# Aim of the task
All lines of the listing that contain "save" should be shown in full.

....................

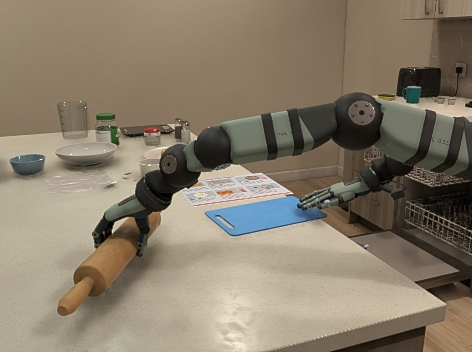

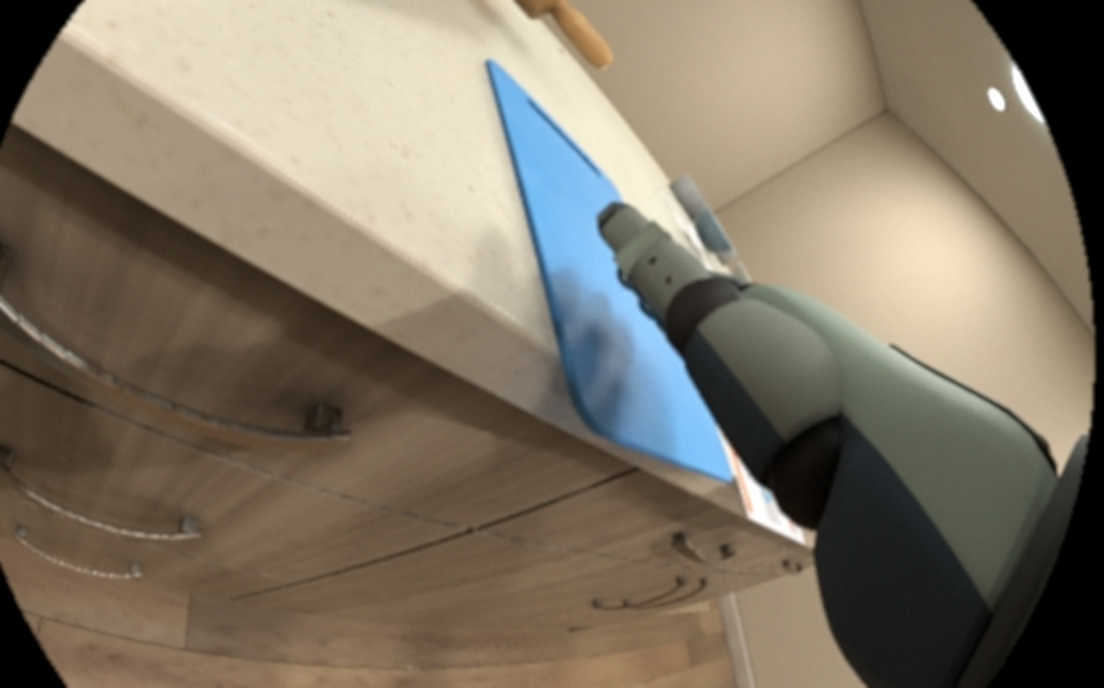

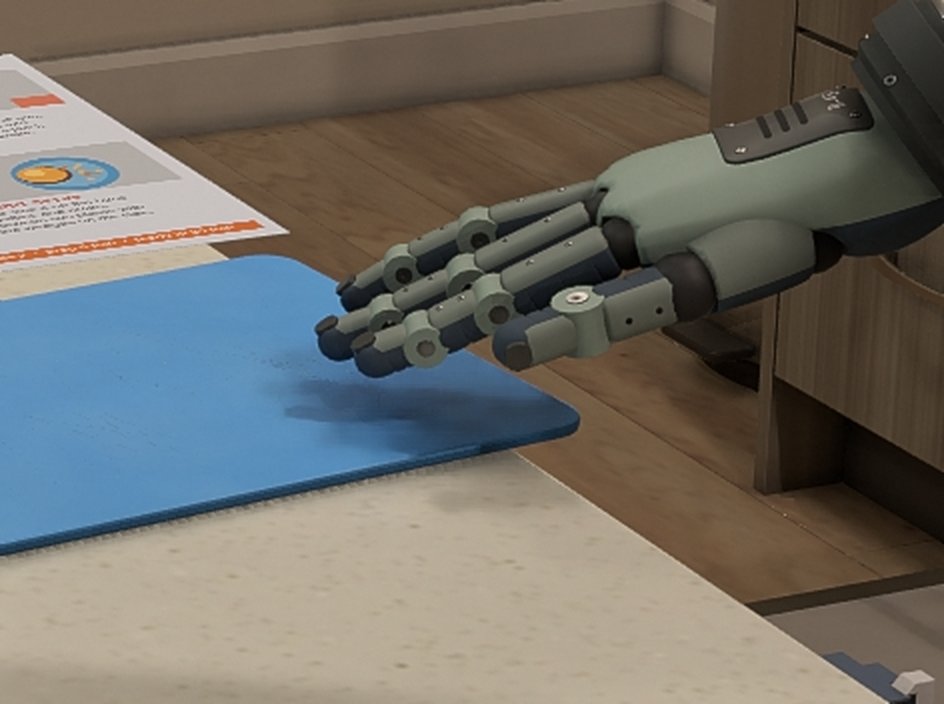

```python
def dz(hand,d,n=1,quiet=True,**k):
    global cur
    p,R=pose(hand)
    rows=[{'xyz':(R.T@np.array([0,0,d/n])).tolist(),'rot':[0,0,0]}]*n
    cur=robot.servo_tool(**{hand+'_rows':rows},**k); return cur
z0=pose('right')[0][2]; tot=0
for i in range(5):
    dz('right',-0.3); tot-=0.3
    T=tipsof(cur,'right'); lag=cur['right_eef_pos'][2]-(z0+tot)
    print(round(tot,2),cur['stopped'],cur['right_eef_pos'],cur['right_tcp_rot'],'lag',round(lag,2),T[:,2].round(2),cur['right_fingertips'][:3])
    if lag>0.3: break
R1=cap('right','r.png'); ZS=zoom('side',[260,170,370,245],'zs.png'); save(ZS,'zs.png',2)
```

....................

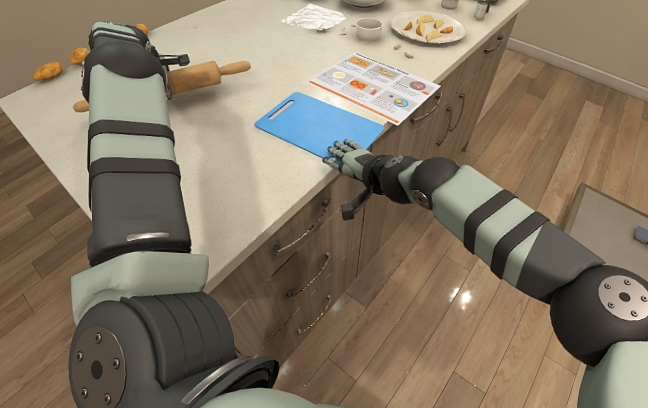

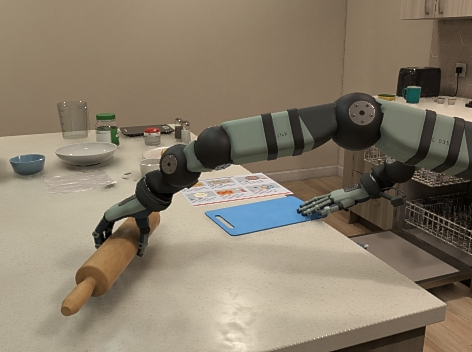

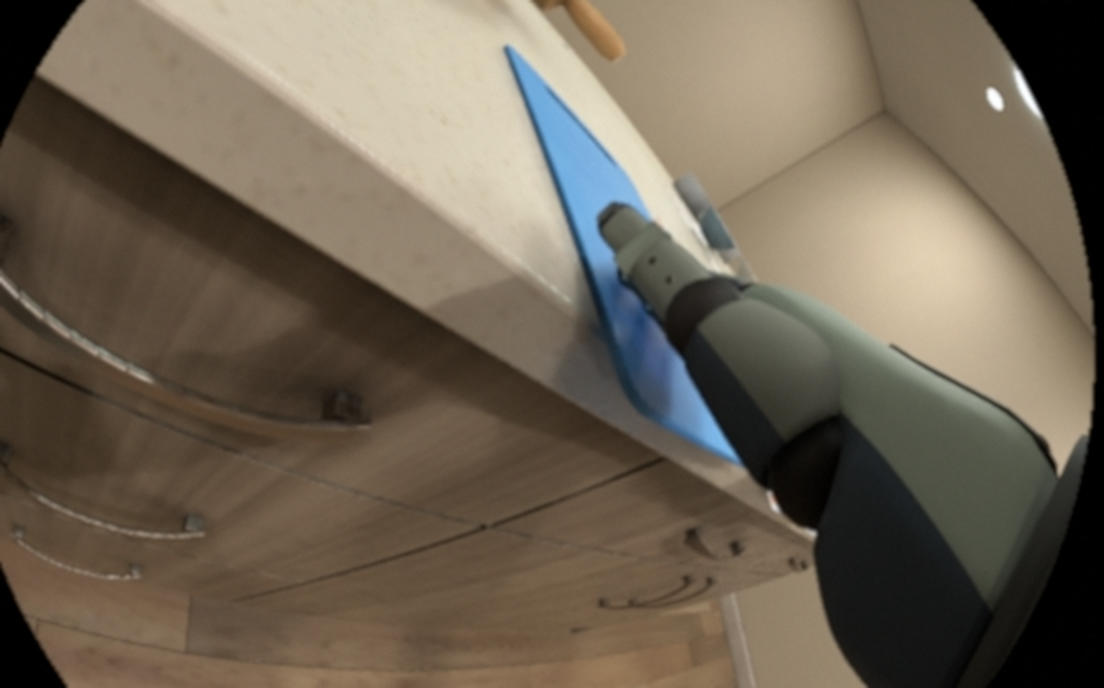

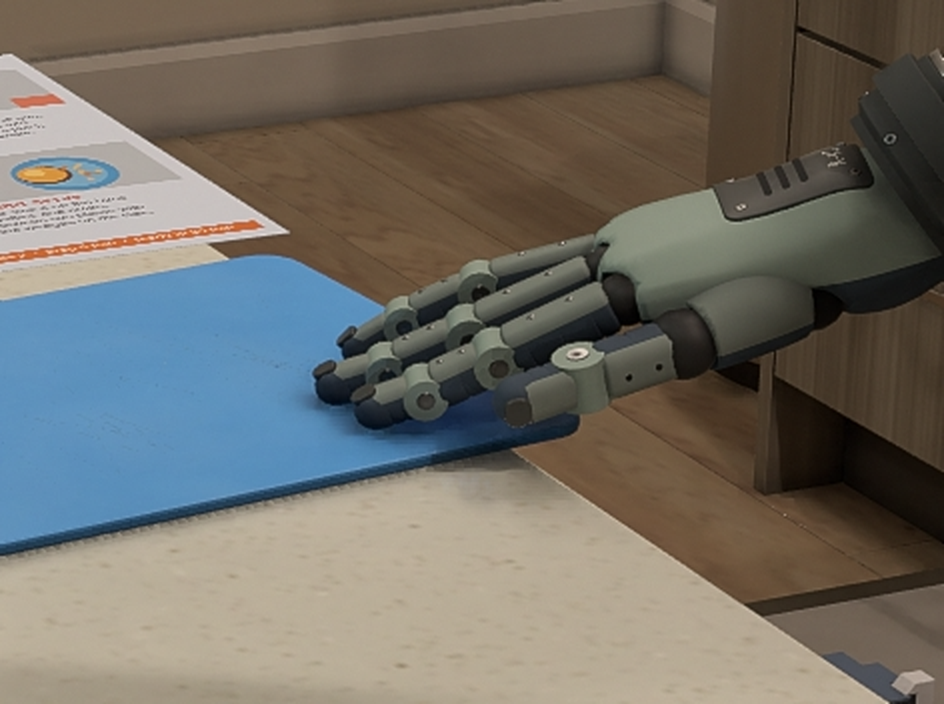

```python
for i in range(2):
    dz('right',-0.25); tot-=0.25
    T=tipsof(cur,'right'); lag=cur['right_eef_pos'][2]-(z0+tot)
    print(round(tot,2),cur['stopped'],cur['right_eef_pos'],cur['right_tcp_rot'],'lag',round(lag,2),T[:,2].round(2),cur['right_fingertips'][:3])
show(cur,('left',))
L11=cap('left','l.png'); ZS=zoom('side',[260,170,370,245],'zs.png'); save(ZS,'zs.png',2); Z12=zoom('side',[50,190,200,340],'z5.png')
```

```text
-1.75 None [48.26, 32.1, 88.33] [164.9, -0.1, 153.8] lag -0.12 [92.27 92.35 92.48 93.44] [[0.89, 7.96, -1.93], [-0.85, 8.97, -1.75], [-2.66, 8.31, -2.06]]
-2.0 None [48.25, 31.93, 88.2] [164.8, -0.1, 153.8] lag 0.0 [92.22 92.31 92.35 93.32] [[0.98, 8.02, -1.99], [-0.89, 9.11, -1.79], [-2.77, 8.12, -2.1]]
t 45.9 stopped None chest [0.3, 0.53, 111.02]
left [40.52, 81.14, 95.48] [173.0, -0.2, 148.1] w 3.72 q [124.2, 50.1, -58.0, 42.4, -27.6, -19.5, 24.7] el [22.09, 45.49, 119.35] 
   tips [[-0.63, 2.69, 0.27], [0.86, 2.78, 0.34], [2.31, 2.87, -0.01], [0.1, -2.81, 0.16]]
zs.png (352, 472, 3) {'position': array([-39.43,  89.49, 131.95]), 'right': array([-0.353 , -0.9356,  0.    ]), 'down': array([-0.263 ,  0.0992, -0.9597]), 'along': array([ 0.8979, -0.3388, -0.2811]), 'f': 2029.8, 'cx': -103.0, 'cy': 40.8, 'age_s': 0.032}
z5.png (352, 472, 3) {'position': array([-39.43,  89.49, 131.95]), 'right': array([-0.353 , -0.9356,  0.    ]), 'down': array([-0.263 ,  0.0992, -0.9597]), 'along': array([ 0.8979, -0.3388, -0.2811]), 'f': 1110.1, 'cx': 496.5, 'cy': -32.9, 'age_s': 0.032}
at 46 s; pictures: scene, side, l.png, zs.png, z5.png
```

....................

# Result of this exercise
R1=cap('right','r.png'); ZS=zoom('side',[260,170,370,245],'zs.png'); save(ZS,'zs.png',2)
L11=cap('left','l.png'); ZS=zoom('side',[260,170,370,245],'zs.png'); save(ZS,'zs.png',2); Z12=zoom('side',[50,190,200,340],'z5.png')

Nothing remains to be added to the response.